Tozzi fu contemporaneamente uomo e scrittore. Ne è riprova l’autobiografismo ma chi si è fermato a considerarlo un autore regionale non ha compreso la sua essenza. L’alterego letterario è presente in alcuni dei suoi racconti e in tutti i romanzi: con dettagli nuovi, di volta in volta, egli è Leopoldo Gardi (Ricordi di un impiegato), Pietro Rosi (Con gli occhi chiusi), Remigio Selmi (Il podere), Giulio Gambi (Tre croci), Dario Gavinai (Gli egoisti). I modelli femminili, invece, sono solo due: la giovane contadina (Ghìsola di Con gli occhi chiusi), il suo capolavoro letterario, e Emma Palagi (la donna che amò e sposò).
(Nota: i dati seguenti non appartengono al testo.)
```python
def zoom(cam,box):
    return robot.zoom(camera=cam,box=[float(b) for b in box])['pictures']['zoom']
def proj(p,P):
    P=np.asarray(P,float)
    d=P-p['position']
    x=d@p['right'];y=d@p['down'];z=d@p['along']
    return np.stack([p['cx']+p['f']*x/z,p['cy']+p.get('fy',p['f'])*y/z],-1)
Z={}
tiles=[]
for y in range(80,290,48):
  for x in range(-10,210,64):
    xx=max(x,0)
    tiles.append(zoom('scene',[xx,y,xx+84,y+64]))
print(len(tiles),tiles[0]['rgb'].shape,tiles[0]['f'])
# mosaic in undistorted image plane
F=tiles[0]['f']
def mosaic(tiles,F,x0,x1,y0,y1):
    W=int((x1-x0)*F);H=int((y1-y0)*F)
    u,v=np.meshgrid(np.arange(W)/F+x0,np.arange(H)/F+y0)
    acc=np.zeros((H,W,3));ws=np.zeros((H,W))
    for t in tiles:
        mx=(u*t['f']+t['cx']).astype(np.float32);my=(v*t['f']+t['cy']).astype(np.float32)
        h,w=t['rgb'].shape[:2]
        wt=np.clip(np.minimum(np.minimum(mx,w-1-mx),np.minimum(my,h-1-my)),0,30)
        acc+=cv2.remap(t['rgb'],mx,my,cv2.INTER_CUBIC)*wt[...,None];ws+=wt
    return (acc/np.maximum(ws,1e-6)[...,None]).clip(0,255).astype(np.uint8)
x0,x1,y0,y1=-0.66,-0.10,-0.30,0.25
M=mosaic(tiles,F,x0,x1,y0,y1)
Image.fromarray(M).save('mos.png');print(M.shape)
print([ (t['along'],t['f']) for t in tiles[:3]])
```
Al centro delle opere di Tozzi c’è un profondo pessimismo: l’incomunicabilità (Con gli occhi chiusi), l’ansia e la paura della realtà minacciosa (Il podere), il condizionamento e la repressione (Ricordi di un impiegato), lo sbandamento e la rovina (Tre croci), l’impotenza (in tutti i suoi personaggi), e, incombente su tutti, il potere economico vero motore del mondo. Egli è concentrato a comprendere l’interiorità umana, è attratto dalla psicologia ma non conosce né Freud né la psicanalisi. Nelle sue opere l’attenzione di Tozzi è focalizzata sulla descrizione del mondo reale che si proietta sull’analisi del mondo interiore dei personaggi. La sua religiosità, mai espressa ma presente nella morale delle sue opere, è il metro con cui la voce narrante guarda e giudica.